The influence of graphene oxide on the microstructure and properties of ultrafine-grained copper processed by high-pressure torsion

New metal matrix nanocomposites with enhanced thermal stability were produced in a three step process consisting of mechanical milling, spark plasma sintering and High-Pressure Torsion (HPT). The nanocomposites consisted of a copper matrix and the addition of 1 wt% Graphene Oxide (GO) as a reinforcement. A nano- crystalline microstructure, enhanced hardness and improved thermal stability were achieved. The grain size of the nanocomposites was similar to 55 nm which is almost four time smaller than for Cu HPT at 210 nm. Hardnes and ultimate tensile strength of the nanocomposites reach 250 Hv and 700 MPa, respectively, which was more than three times higher than for the initial material.

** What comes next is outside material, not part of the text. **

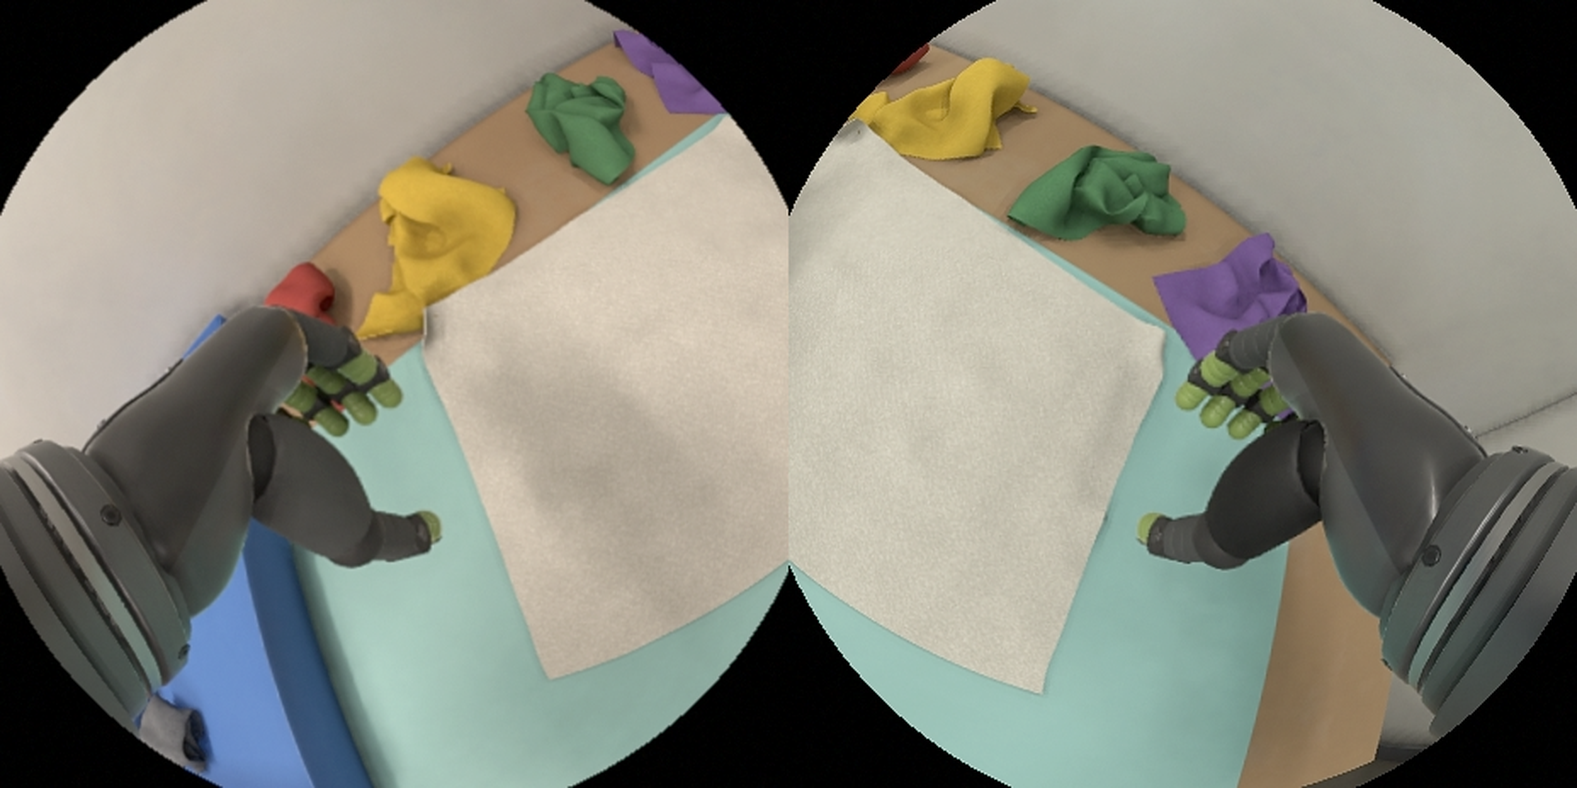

The most important result is that the nanocomposites remained ultrafine-grained up to 500 degrees C whereas the Cu HPT fully recrystalized after annealing at 300 degrees C The report also includes an investigation of the electrical conductivity of the copper-based composite which was slightly better than for copper after HPT together with the wear behaviour of this material. This is one of the first reports on copper reinforced with graphene oxide composites produced by HPT and it gives information on its thermal stability, electrical conductivity and wear behaviour together with the microstructural characteristics and mechanical properties.